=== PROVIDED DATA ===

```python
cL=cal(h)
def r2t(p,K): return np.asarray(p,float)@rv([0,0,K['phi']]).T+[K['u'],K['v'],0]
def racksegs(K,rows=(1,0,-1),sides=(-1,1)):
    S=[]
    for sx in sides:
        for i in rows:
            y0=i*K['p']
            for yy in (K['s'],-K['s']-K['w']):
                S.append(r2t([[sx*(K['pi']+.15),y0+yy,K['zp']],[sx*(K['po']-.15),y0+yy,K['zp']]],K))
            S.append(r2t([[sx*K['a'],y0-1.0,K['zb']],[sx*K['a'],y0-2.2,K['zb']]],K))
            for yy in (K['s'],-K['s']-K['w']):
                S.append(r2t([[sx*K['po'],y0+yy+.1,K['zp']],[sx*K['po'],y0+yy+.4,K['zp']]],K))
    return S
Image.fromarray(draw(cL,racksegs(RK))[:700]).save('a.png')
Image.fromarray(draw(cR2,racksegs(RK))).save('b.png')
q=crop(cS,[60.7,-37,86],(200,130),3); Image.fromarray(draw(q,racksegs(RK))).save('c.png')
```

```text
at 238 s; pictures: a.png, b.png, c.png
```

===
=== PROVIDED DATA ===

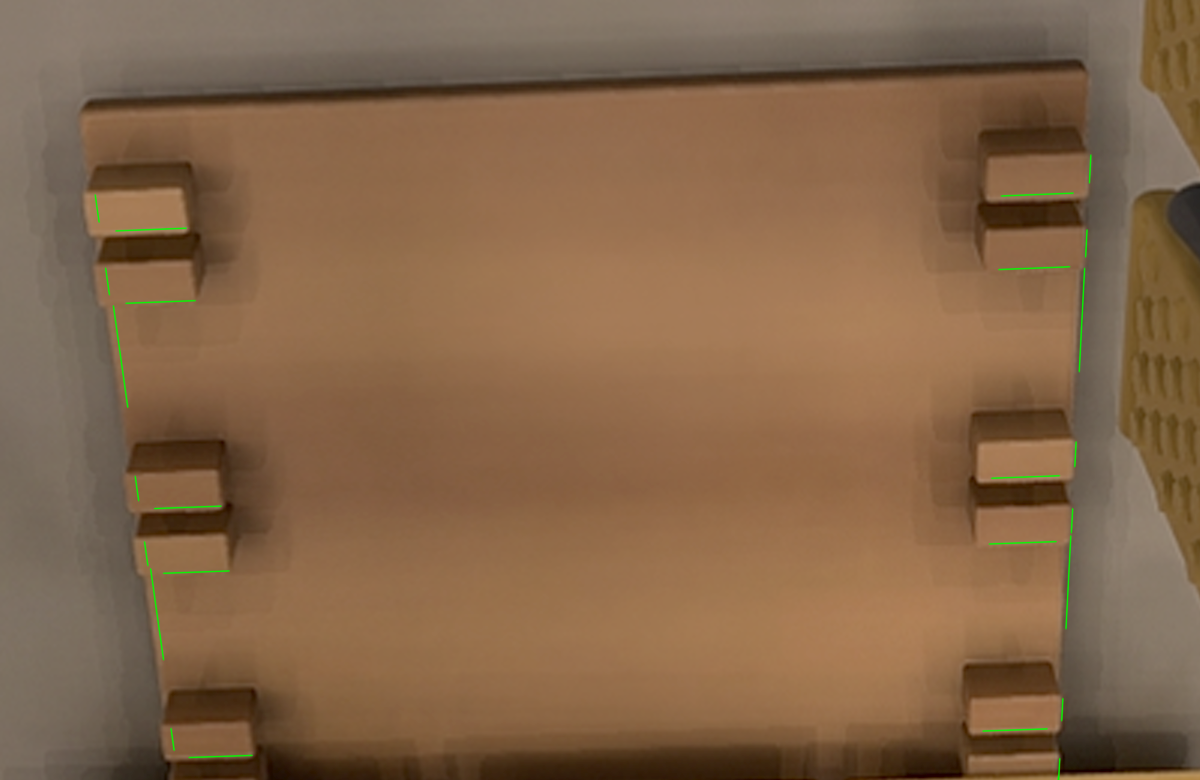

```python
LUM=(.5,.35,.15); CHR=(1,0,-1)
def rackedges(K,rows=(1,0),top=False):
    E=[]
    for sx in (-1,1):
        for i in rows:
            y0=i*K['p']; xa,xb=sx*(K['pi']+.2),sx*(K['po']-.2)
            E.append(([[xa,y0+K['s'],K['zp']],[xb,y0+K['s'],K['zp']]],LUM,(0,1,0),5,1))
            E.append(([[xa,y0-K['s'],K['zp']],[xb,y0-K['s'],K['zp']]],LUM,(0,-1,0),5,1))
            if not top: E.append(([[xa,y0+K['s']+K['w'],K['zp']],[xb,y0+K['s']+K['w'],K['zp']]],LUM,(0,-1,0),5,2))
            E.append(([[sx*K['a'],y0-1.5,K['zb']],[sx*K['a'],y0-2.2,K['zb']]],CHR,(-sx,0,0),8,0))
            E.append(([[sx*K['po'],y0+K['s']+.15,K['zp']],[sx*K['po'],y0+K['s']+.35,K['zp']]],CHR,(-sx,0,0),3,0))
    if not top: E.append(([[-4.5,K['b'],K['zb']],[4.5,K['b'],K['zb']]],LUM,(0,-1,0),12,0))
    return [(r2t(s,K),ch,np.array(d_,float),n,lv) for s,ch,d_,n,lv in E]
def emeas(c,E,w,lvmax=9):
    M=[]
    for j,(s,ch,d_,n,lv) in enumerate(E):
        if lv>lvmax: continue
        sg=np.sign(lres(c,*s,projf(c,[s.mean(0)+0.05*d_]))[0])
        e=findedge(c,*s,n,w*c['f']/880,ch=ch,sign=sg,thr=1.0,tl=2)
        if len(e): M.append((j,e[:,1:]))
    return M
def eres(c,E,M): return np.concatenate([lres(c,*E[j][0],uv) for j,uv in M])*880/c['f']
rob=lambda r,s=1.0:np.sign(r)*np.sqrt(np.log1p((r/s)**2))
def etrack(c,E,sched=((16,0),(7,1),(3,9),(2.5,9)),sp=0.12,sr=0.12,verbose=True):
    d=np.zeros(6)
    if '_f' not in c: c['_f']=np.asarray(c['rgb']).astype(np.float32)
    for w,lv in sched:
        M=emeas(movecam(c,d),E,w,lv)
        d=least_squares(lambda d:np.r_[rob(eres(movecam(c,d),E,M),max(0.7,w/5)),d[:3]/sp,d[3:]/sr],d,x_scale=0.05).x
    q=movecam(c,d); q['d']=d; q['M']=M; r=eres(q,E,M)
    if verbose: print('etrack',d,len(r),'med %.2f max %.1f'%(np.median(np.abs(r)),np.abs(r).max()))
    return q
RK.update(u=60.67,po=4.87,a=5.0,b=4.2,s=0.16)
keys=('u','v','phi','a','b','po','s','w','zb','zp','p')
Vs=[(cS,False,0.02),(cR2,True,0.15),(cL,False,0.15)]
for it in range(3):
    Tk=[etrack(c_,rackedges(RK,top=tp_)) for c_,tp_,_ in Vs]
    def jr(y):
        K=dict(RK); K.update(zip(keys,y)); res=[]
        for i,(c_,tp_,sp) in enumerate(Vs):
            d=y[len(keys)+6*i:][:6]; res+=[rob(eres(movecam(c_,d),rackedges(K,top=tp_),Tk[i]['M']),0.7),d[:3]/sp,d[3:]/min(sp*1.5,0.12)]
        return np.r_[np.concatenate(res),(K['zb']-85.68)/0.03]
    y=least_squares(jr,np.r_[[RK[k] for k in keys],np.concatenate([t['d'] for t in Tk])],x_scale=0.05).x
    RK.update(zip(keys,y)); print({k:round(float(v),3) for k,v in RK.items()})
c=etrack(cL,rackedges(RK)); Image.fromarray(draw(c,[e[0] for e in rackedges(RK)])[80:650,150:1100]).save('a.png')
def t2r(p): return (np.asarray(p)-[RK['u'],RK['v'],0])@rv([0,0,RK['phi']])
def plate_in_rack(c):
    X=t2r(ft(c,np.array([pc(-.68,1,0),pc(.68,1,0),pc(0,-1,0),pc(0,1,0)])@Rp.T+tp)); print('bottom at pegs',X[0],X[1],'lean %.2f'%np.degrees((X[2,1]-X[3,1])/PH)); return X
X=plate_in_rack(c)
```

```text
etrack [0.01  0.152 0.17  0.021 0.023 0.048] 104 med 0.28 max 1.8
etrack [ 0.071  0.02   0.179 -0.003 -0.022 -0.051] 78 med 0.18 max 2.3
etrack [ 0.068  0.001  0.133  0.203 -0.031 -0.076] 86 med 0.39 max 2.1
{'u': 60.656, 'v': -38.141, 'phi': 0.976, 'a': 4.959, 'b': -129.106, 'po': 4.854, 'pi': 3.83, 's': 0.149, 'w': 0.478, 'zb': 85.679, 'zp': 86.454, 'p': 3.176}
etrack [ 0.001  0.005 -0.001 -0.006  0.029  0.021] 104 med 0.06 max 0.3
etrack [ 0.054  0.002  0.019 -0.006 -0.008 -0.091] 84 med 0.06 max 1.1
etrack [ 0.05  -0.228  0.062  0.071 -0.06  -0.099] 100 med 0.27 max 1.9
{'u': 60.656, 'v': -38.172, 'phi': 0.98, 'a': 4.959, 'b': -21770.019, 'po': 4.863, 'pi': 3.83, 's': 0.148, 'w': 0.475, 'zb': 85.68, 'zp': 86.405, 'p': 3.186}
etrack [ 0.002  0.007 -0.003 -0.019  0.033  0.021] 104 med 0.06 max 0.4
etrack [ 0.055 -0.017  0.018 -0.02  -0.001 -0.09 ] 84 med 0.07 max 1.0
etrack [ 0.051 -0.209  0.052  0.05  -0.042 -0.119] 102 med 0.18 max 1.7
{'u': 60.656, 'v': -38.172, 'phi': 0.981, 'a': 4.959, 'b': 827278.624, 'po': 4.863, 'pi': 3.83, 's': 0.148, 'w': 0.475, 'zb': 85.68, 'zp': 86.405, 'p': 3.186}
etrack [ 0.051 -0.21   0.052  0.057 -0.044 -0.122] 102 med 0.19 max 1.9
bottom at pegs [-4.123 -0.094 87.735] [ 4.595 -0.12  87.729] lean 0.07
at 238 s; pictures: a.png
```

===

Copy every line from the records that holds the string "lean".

    X=t2r(ft(c,np.array([pc(-.68,1,0),pc(.68,1,0),pc(0,-1,0),pc(0,1,0)])@Rp.T+tp)); print('bottom at pegs',X[0],X[1],'lean %.2f'%np.degrees((X[2,1]-X[3,1])/PH)); return X
bottom at pegs [-4.123 -0.094 87.735] [ 4.595 -0.12  87.729] lean 0.07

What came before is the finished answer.